The Wire: Autumn 2020 – The 3 long-term societal consequences of Covid-19

(Estimated read time 4 minutes)

The 3 long-term societal consequences of Covid-19

The Covid-19 pandemic is arguably the biggest and most historic world event since World War Two. While the immediate impact of the virus has been devastating on the health of both individuals and economies, there are also likely to be long-term changes in the way we live our lives as a result of the pandemic.

The recently published World Economic Forum Covid-19 Risks Outlook report highlighted some of the major challenges facing the world as a consequence of coronavirus. Here’s a summary of what they found.

The long-term economic impact

The economic impact of coronavirus has been severe. More than nine million workers in the UK have been furloughed, and the Organisation for Economic Cooperation and Development (OECD) predicts that the UK’s unemployment rate will rise from 3.9% to 11.7% by the end of the year. A second wave of the virus could see that rate rise to almost 15%.

The WEF report says that, as countries emerge from the immediate health crisis and restart their economies, changed working practices, attitudes towards travelling, commuting and consumption will change employment prospects. 

The International Labour Organisation has already identified that the SME and informal sectors will have particular difficulty in sustaining and recovering business.

In the period before a vaccine and new drugs to treat symptoms are developed, there is likely to be a continued contraction in travel and the hardest hit industries, such as tourism and hospitality. Not all those people who have been laid off will come back to work and businesses will likely use fewer employees in the future.

The future could be particularly stark for younger people. Youth employment in developed economies has only just recently returned to the levels seen before the global financial crisis of 2008/9 while, in developing economies, youth unemployment has risen steadily, creating a real risk of social unrest.

The impact on our wellbeing

Changes to working patterns are also likely to have a sustained impact on wellbeing.

The WEF report highlights how working remotely:

  • Increases the risk of isolation
  • Increases the risk of alcohol dependency and smoking
  • Can result in bad backs through poor ergonomic posture.

A positive that may come from the virus is that employers have increasingly begun to accept that they have to protect their workers to survive and thrive, and not just rely on the state. This could see a long-term change in attitude in the historic public vs private debate.

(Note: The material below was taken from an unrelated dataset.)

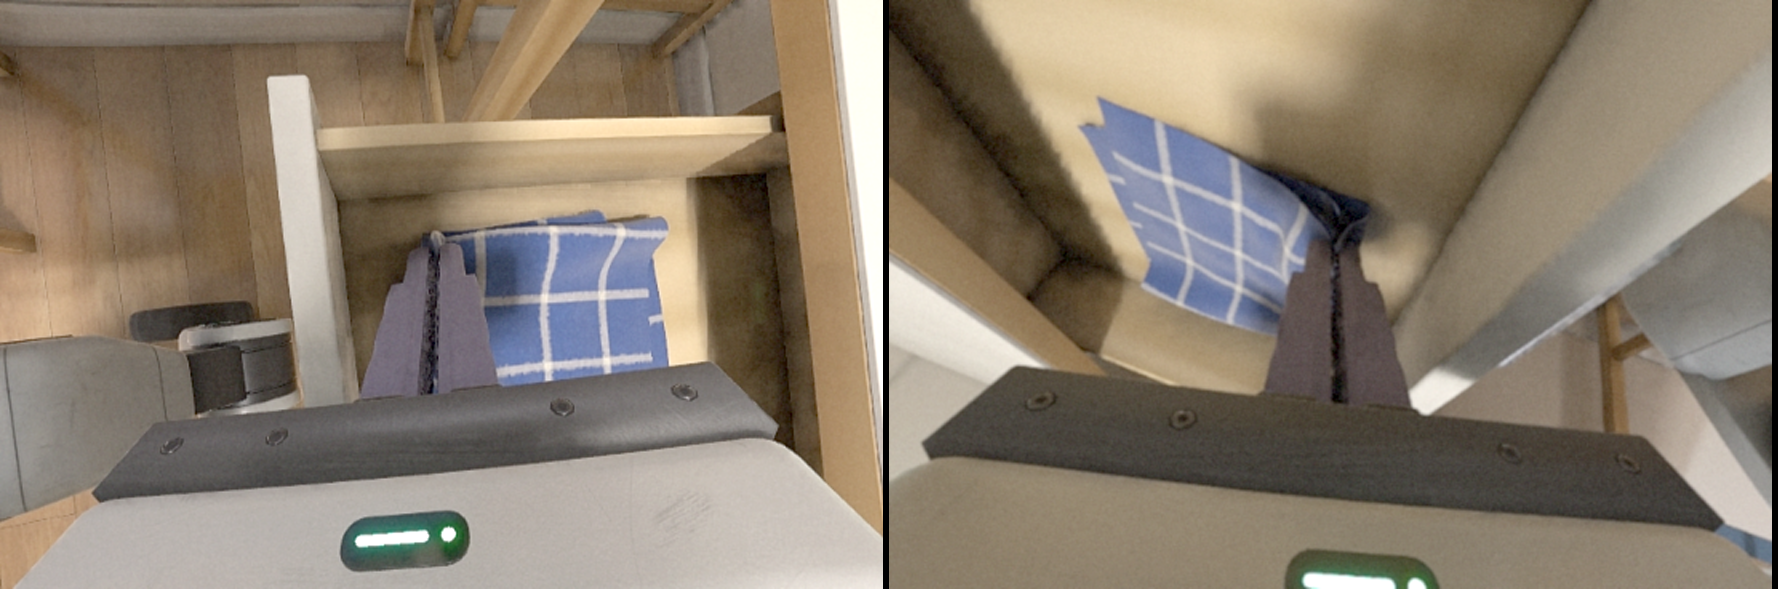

Again, young people have also been affected by the economic and societal disruptions of the lockdown. As one teenager told the BBC: “The life you thought was boring, is the life you’re hoping to get back to right now.”

A growth in inequality

The WEF concludes that: “The long-term societal impacts, such as an exacerbation of inequality and changes in consumer behaviours, the nature of work and the role of technology – both at work and home – will change our way of life forever, for us as individuals, as a workforce, and as a society.”

The timing and speed of economic recovery is likely to exacerbate inequality, mental health problems, and lack of societal cohesion. It is also likely to widen the wealth gap between young and old, as well as posing significant educational and employment challenges.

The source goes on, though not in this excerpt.